Frustration over inflation — especially at the grocery — is thought to have played a big role in the outcome of the Nov. 5 election. Mitchell said a lack of antitrust enforcement also played a role there — albeit in not as straightforward a fashion as in the creation of food deserts.

She explained that the wave of mergers in the grocery industry spurred a similar wave of consolidation among the suppliers who had to bargain with the increasingly big companies.

“If they were going to have to sit across a negotiating table with these big retailers, they needed to get big too,” she said. “And so we saw this huge merger wave among them. 

“Today you’ve got a few big companies that dominate the consumer-packaged-goods market. You walk down the supermarket aisles and you see lots of different brands, but those brands are actually owned by very few companies. You’ve got PepsiCo. You’ve got General Mills. You’ve got Kraft Heinz. You know, there are just a few and at this point, those manufacturers face very little competition, because there’s so few of them.”
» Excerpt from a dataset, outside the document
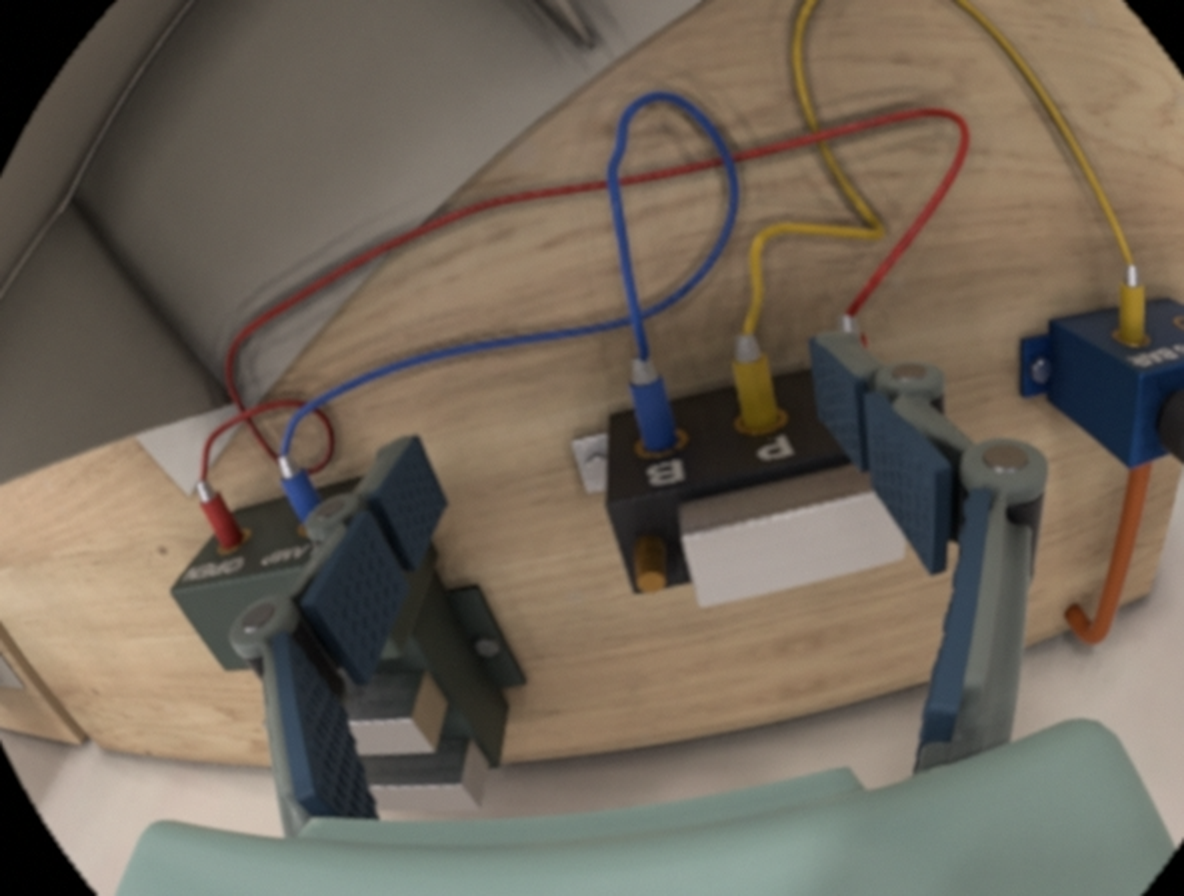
Mitchell stressed that such concentration wasn’t the only culprit behind food inflation, especially during the pandemic. There were severe supply-chain disruptions and labor shortages as workers tried to avoid contracting a deadly disease.

But Mitchell said suppliers and grocers learned an unfortunate lesson during covid.

“What they found during the pandemic is that they could raise prices without consequence, that they could sort of use inflation as a cover story to increase their profit margins,” she said. “And you know if we had a competitive grocery market, consumers would have seen a high-priced item from General Mills and chosen something else.”

Will the cop stay on the beat?

Amid the furor over high grocery prices, the Federal Trade Commission took some steps that signaled reinvigorated enforcement of antitrust law. In March, it published a report saying that Kroger, Walmart and Amazon took advantage of the pandemic to raise prices and pad profits — and it said the companies appeared to still be doing it. 

Walmart, for example, took advantage of the supply crunch to require suppliers to deliver 98% of its orders “on time” and “in full” or face stiff penalties. Because many staples were in short supply, that led to empty shelves for many of its competitors who didn’t have Walmart’s clout, the FTC said.

And the agency led the successful effort to halt the attempt by Kroger to merge with Albertsons.

But President-elect Donald Trump is planning to replace Lina Khan — the FTC chair who led antitrust efforts against retail, health care and digital conglomerates — with Andrew Ferguson, who is currently a commissioner. Trump did so as he announced plans to staff his administration with eight billionaires worth a combined $350 billion.

In announcing the change, Trump said Ferguson would stop what Trump claims is censorship of conservatives on social media. It remains to be seen what Ferguson will do when it comes to grocery giants.